Loi agricole: le gouvernement s'en remet au Parlement sur la réintroduction de l'acétamipride

A quelques heures du vote sur le projet de loi agricole, le gouvernement a décidé de s'en remettre au Parlement concernant la réintroduction très controversée du pesticide acétramipride, a rapporté lundi l'entourage du Premier ministre.

"L'interdiction (de l'acétamipride) demeure le principe", estime l'entourage de Sébastien Lecornu.

Mais "le compromis en commission mixte paritaire (CMP) est issu du Parlement. C'est donc au Parlement de le trancher ou de le faire évoluer", a-t-on ajouté à l'issue d'une réunion à Matignon sur cette question qui divise le bloc central et la droite.
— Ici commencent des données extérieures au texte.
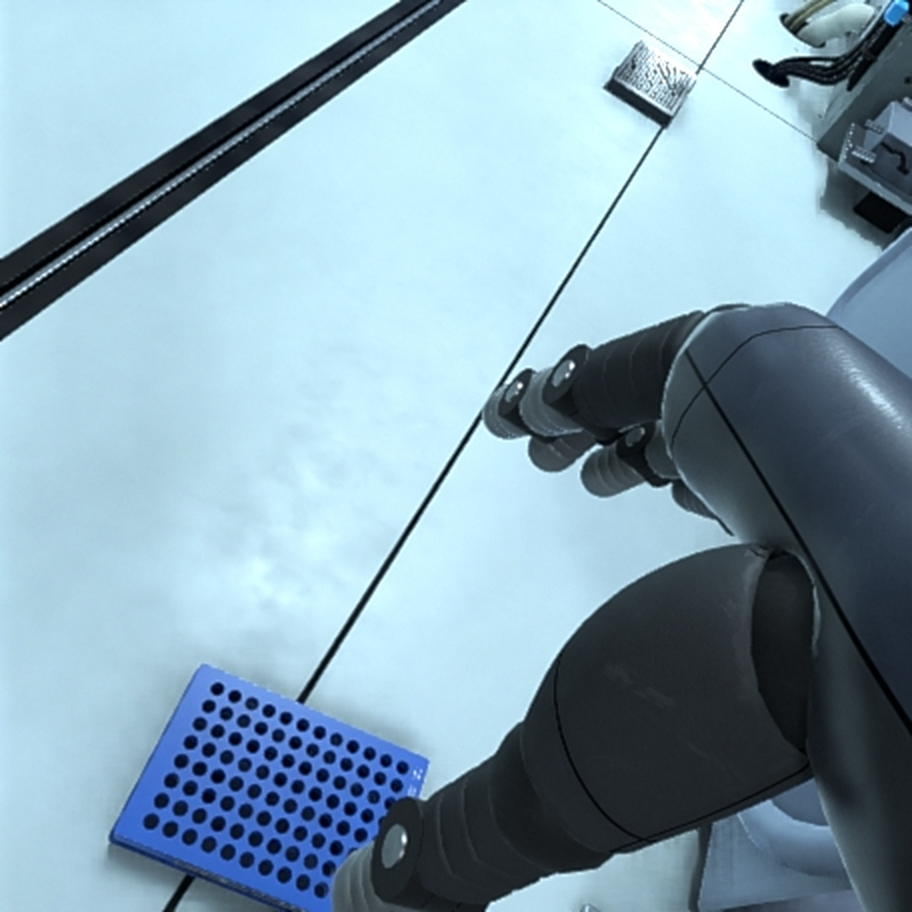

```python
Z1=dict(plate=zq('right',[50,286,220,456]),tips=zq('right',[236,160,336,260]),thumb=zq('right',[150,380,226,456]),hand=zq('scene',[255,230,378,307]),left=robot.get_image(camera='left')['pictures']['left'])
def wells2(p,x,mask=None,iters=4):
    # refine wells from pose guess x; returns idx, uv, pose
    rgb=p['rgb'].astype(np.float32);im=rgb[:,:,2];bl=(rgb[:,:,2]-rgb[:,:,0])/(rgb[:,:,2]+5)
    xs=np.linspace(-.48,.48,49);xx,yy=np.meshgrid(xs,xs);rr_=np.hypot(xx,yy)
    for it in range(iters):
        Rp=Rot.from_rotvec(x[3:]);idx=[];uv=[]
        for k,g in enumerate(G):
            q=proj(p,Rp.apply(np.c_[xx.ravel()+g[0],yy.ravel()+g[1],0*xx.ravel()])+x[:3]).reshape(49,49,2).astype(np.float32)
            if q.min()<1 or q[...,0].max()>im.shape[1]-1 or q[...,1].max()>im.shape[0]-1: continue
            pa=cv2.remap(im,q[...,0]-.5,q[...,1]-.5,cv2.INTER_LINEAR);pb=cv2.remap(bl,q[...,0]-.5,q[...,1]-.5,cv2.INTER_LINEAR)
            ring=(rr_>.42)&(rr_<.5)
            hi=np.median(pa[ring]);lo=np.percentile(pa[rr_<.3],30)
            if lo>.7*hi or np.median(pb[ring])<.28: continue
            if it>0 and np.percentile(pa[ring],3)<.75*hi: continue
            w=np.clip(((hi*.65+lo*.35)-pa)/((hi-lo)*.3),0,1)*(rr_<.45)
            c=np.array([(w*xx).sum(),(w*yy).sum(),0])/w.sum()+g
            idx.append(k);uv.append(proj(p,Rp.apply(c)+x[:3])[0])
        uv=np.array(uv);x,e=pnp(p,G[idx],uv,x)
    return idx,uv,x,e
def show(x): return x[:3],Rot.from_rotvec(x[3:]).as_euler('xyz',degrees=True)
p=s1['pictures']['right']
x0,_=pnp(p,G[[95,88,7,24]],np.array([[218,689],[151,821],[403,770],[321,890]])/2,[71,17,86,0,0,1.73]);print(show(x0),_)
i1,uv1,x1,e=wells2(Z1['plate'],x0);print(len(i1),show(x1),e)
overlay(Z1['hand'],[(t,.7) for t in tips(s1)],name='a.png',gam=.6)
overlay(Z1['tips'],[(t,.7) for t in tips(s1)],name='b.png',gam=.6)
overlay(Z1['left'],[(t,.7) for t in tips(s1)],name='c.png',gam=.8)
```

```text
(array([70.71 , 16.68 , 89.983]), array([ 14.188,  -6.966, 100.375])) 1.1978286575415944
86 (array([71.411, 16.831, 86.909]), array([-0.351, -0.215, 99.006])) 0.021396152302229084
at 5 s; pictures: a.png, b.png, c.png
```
Un texte de compromis trouvé jeudi entre députés et sénateurs en CMP prévoit d'octroyer à l'agence sanitaire Anses le pouvoir de réintroduire à titre dérogatoire deux pesticides interdits en France mais autorisés dans l'Union européenne, l'acétamipride et le flupyradifurone, pour une poignée de filières en difficulté. Mais cet accord n'a pas apaisé les critiques.

Pour discuter de cette mesure, Sébastien Lecornu avait réuni lundi après-midi à Matignon plusieurs ministres et les chefs des groupes à l'Assemblée nationale du centre et de la droite.
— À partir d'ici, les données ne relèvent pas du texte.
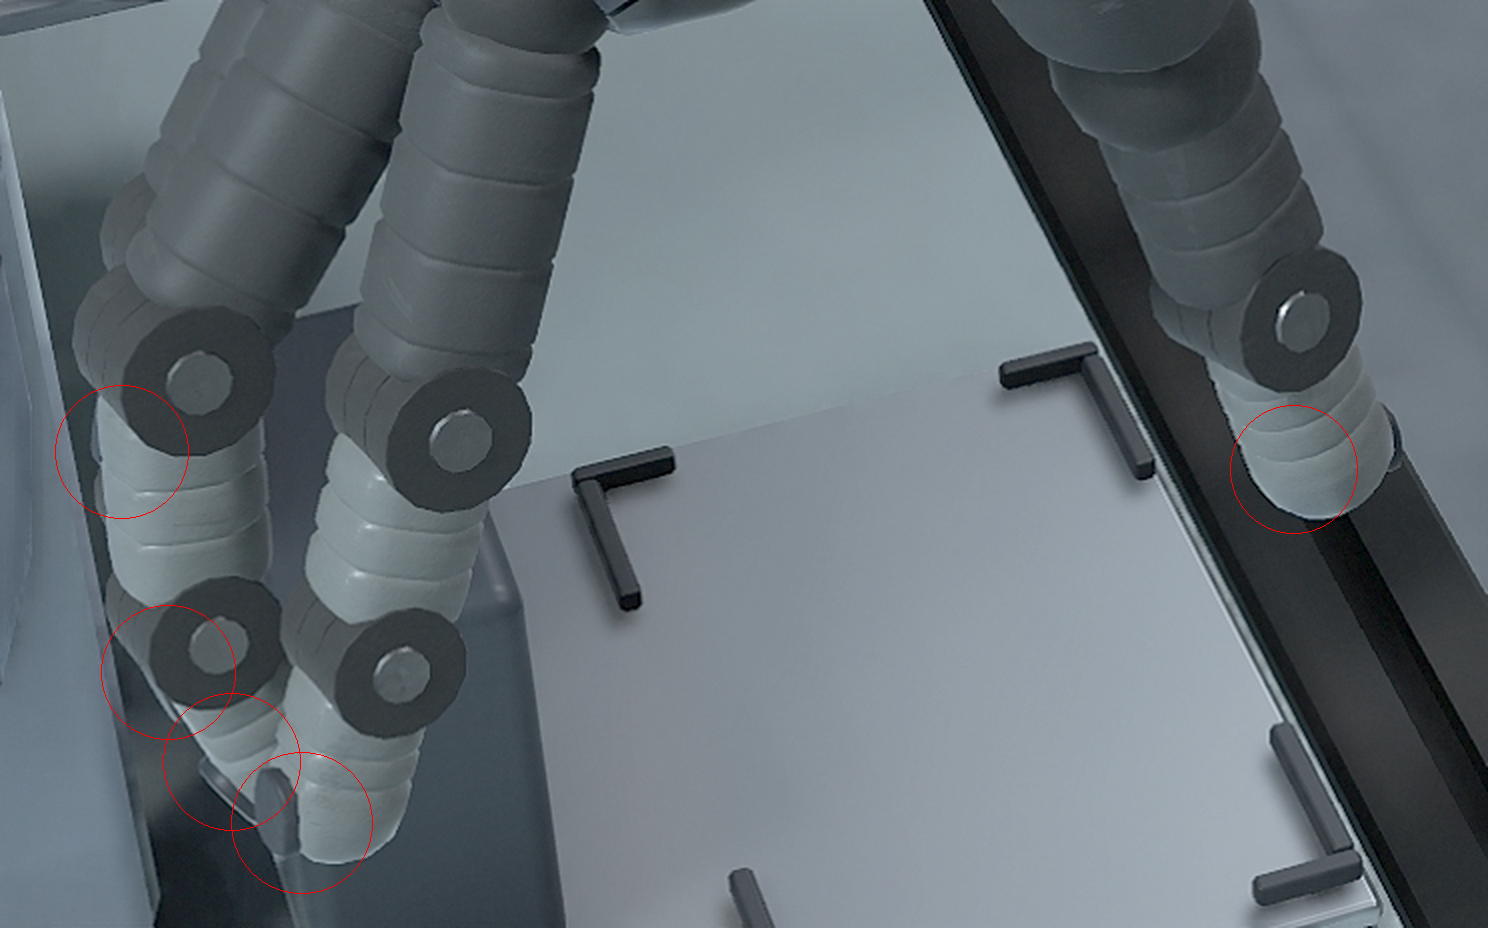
Le gouvernement déposera toutefois un amendement pour que l'Anses dispose d'un délai plus long, de six mois au lieu de deux, pour rendre un avis sur une éventuelle réintroduction de ces pesticides en France, afin que "le travail scientifique puisse se faire dans de bonnes conditions".

Si le projet de loi agricole devait être rejeté lundi soir en première lecture, ajoute l'entourage de M. Lecornu, le projet de loi sera soumis de nouveau au débat parlementaire "cet hiver".

Sur l'eau, qui fait aussi débat après trois épisodes caniculaires en France, le gouvernement compte supprimer un article (6bisA) qui conditionne la réduction des volumes d'eau prélevables à la réalisation préalable d'ouvrages de stockage d'eau, jugé "contraire à la Constitution" parce qu'il "porte manifestement atteinte aux exigences de protection de la ressource en eau".

Mais le texte comporte plusieurs autres dispositions sur cette ressource qui ont suscité des critiques et des réserves de la part notamment de la ministre de la Transition écologique Monique Barbut.